In the late 1960s and early 1970s, pharmaceutical company Johnson and Johnson funded experiments on incarcerated people, which intentionally exposed them to asbestos, according to March 2022 reporting by The Independent and Daily Kos. Documents revealing Johnson and Johnson’s involvement were made public last year as part of lawsuits concerning the safety of the company’s baby powder, after plaintiffs’ attorneys fought for years to make the company’s testing records public, according to Bloomberg News. The company worked with Doctor Albert Kligman, who for decades experimented on prisoners at Holmesburg Prison, outside of Philadelphia, on behalf of entities such as Johnson and Johnson, DOW Chemical, and the United States government.
Kligman conducted at least two experiments on prisoners funded by Johnson and Johnson. The first happened in 1968, when fifty prisoners, forty-four of them Black, had talc powder from various containers rubbed on their skin, to observe whether the type of container had any sort of effect. The second Johnson and Johnson funded experiment was in 1971. In that experiment, Kligman recruited ten prisoners who each had tremolite asbestos, chrysotile asbestos, and talc powder injected into their backs. When asked by FiercePharma, an industry publication, for comment about these new revelations, Johnson and Johnson noted that they regretted what had occurred, while at the same time defending their actions, stating in part, “at the time of these studies, nearly 50 years ago, testing of this nature among this cohort set was widely accepted, including by prominent researchers, leading public companies, and the U.S. government itself.” On the other hand, certain plaintiffs’ attorneys argued that Johnson and Johnson’s experiments demonstrate that the company has for decades been concerned with asbestos contamination in its baby powder.
Corporate media has largely ignored this story, with Bloomberg News and the Philadelphia Inquirer, which republished Bloomberg’s article, being the only corporate outlets reporting on it.

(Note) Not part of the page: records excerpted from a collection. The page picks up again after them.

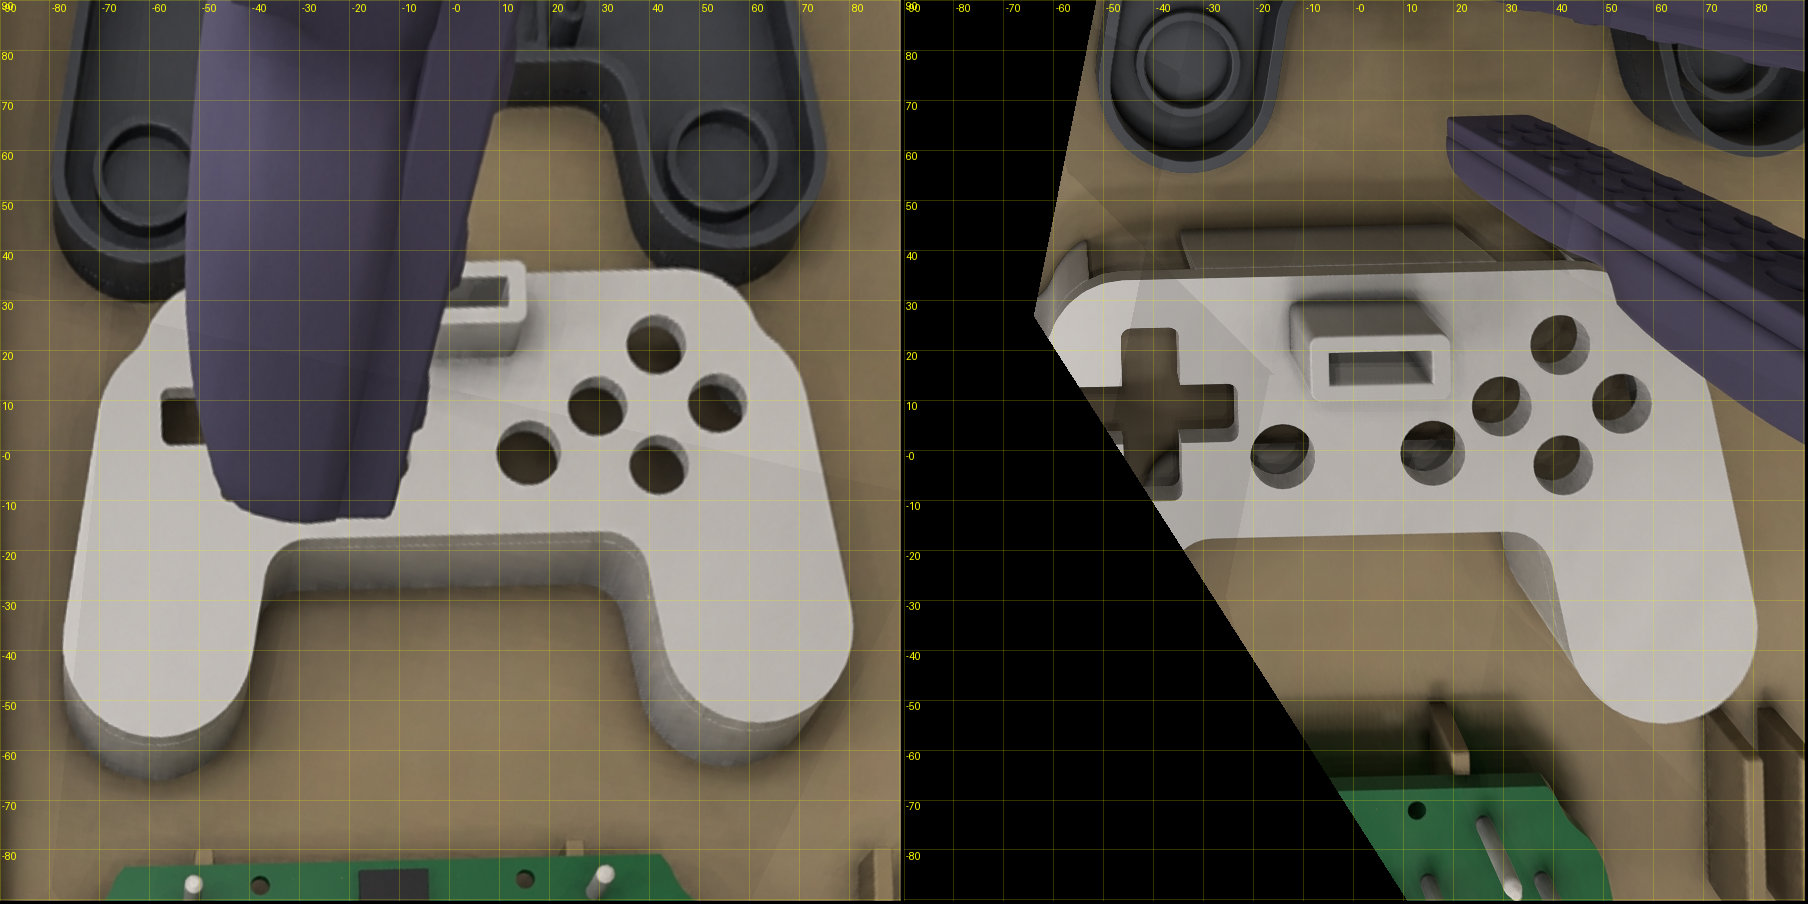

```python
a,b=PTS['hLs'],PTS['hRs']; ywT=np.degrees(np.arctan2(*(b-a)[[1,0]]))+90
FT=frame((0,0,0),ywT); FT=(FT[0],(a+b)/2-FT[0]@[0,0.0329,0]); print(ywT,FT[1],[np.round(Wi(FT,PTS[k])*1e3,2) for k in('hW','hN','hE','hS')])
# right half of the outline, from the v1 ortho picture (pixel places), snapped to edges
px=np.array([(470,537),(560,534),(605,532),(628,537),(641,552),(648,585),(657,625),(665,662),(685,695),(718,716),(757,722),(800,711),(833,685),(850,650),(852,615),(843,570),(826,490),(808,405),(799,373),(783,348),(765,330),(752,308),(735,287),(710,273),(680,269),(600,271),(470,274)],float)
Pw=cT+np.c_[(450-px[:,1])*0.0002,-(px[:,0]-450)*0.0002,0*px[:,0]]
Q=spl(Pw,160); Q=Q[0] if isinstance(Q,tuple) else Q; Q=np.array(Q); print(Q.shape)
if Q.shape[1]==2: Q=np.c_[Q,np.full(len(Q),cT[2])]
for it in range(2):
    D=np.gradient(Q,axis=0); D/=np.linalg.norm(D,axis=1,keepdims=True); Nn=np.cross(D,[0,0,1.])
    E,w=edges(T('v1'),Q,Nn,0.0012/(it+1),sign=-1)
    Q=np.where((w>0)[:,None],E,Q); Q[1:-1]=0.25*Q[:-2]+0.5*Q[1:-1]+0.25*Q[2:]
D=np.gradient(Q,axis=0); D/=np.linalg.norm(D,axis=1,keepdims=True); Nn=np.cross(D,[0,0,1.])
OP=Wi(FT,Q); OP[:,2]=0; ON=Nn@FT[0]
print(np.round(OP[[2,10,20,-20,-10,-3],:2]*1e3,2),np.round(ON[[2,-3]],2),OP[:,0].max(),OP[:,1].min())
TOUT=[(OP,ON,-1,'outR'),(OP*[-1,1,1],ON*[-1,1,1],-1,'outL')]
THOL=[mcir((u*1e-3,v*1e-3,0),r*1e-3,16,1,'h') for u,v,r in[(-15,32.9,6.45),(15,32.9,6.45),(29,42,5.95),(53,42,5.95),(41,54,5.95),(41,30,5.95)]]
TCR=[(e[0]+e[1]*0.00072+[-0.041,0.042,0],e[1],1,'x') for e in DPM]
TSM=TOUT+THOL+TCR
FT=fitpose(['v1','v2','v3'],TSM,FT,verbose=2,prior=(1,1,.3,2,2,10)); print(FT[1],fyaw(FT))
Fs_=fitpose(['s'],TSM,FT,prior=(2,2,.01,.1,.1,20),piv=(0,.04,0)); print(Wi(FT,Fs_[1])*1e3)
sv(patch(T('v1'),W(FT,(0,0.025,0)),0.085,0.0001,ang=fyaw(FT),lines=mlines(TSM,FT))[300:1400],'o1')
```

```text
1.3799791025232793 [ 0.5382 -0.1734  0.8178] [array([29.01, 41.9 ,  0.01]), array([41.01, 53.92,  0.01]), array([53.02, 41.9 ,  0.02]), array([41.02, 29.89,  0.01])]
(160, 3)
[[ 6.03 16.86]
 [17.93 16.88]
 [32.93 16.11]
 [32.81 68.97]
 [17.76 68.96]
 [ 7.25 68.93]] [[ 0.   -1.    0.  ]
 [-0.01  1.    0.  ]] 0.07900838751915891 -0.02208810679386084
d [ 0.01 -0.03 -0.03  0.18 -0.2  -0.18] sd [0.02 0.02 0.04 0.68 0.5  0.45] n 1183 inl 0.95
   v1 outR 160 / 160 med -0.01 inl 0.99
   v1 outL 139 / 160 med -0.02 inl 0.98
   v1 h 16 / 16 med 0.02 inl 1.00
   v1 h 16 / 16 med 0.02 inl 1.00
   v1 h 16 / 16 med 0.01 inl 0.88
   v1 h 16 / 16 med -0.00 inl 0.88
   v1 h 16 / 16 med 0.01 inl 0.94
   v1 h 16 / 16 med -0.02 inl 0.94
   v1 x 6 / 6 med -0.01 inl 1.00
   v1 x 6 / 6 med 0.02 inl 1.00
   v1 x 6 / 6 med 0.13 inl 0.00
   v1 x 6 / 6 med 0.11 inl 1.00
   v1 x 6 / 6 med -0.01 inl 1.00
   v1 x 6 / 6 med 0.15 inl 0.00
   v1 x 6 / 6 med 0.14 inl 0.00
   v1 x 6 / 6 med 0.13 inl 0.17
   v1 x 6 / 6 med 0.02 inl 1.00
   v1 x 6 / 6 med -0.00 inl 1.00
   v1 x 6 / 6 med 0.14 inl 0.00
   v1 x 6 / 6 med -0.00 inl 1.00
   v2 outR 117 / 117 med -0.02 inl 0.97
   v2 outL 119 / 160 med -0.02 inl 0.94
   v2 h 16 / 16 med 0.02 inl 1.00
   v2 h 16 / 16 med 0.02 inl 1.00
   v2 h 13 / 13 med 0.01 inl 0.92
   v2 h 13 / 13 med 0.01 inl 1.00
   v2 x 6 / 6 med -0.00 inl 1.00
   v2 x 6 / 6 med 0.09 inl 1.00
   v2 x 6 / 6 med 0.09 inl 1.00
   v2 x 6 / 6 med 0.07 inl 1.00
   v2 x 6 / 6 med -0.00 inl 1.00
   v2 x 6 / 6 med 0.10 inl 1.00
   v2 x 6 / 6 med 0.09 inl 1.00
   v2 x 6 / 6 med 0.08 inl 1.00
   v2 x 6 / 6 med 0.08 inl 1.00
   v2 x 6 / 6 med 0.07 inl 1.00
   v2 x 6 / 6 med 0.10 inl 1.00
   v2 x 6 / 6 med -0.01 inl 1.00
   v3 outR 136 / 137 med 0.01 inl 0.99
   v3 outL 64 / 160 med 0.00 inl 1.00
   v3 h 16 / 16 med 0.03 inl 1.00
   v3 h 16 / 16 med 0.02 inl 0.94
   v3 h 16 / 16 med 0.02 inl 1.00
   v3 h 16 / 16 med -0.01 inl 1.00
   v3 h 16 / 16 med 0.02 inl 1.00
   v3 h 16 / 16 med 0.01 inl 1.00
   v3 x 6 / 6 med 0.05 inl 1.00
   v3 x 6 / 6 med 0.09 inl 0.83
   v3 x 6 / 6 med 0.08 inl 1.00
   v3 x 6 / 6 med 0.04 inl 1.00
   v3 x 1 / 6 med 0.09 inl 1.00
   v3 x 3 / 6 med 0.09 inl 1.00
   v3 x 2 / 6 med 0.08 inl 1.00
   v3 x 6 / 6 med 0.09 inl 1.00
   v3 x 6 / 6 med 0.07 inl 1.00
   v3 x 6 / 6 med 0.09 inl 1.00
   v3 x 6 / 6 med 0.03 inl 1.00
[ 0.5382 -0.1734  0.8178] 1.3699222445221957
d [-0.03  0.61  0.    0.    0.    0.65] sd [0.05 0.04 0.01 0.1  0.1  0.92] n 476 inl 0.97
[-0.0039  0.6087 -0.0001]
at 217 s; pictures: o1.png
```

Pharmaceutical industry publications such as FiercePharma, MedCity News, and EndPoints have also covered the story.
Sources:
Josh Marcus, “Johnson and Johnson Talcum Powder Cancer Lawsuits Expose History of Human Experimentation on Black Prisoners,” The Independent, March 7, 2022.
Lauren Sue, “Unsealed Documents Reveal Johnson & Johnson Paid to Have Prisoners Injected with Asbestos,” Daily Kos, March 9, 2022.
Student Researcher: Annie Koruga (Ohlone College)
Faculty Evaluator: Robin Takahashi (Ohlone College)
The post Johnson and Johnson Paid to Inject Prisoners with Asbestos, Unsealed Documents Reveal appeared first on Project Censored.
This content originally appeared on Project Censored and was authored by Vins.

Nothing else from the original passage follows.